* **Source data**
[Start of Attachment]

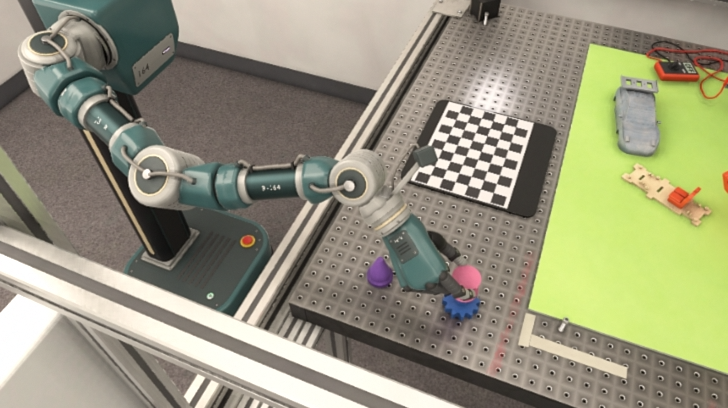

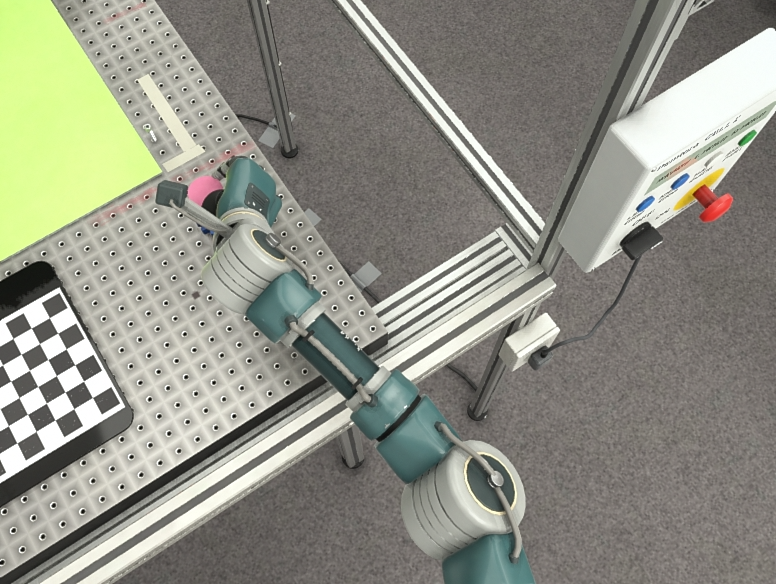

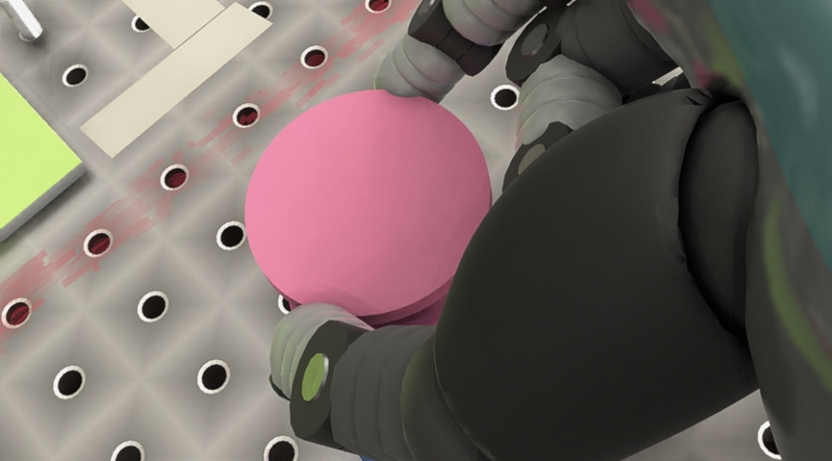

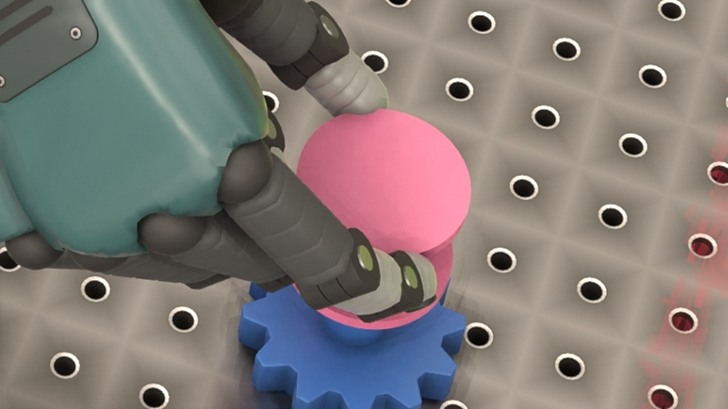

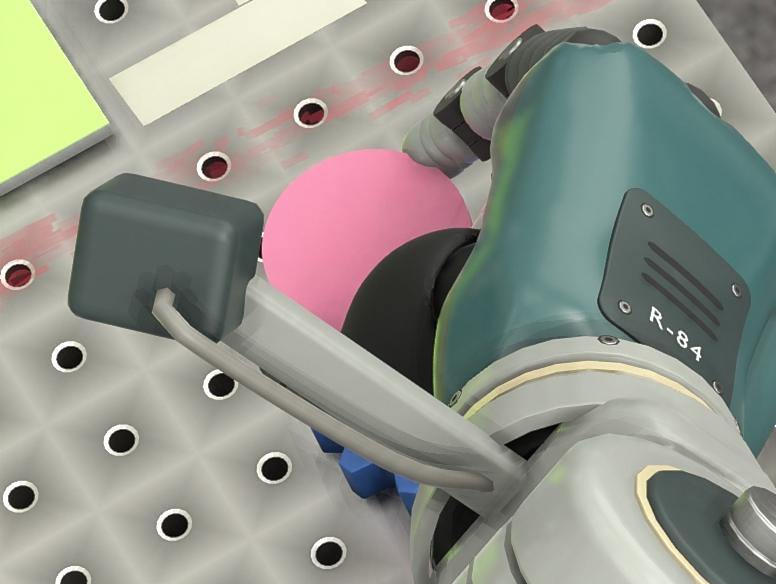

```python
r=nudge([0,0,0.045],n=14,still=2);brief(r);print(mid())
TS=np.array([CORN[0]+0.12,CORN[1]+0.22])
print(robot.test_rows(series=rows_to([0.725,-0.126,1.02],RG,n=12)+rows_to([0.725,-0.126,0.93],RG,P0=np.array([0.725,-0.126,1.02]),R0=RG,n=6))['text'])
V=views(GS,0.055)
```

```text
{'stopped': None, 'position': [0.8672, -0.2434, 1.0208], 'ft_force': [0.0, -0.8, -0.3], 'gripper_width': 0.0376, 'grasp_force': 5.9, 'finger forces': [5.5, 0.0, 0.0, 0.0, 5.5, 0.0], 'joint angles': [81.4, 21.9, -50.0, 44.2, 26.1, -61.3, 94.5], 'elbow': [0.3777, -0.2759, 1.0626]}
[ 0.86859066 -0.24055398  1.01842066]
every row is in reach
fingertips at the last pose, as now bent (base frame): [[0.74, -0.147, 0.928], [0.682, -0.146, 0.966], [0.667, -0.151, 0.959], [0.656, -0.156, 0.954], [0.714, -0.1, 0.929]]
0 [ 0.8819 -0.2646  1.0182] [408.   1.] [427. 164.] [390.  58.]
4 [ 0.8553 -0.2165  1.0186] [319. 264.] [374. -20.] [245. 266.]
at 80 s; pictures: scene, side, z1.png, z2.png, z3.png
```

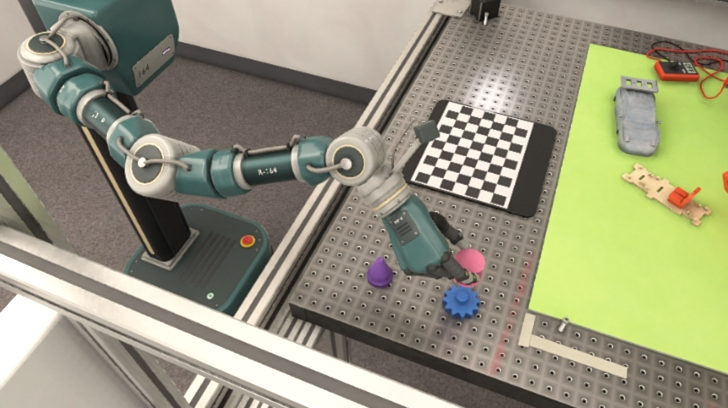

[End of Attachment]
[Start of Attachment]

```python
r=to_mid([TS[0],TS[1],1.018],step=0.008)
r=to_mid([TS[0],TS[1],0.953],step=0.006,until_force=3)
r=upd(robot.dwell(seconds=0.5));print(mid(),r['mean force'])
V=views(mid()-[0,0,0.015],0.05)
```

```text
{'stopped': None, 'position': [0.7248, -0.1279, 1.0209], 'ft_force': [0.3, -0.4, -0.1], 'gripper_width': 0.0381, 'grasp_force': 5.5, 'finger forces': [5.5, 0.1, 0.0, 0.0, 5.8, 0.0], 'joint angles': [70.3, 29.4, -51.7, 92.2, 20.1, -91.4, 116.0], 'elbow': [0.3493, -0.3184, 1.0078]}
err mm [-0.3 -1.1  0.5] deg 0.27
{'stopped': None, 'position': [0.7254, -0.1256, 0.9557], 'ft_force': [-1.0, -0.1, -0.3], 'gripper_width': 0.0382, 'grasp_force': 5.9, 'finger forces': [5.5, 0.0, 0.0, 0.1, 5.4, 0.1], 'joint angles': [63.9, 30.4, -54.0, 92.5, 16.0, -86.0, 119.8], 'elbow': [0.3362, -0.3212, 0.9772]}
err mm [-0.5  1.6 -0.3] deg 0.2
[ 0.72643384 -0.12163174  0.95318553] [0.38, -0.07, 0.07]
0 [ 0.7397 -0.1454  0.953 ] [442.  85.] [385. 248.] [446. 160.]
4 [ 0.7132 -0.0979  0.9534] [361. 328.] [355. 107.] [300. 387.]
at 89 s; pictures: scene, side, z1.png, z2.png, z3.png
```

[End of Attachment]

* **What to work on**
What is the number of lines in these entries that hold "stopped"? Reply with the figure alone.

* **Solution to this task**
3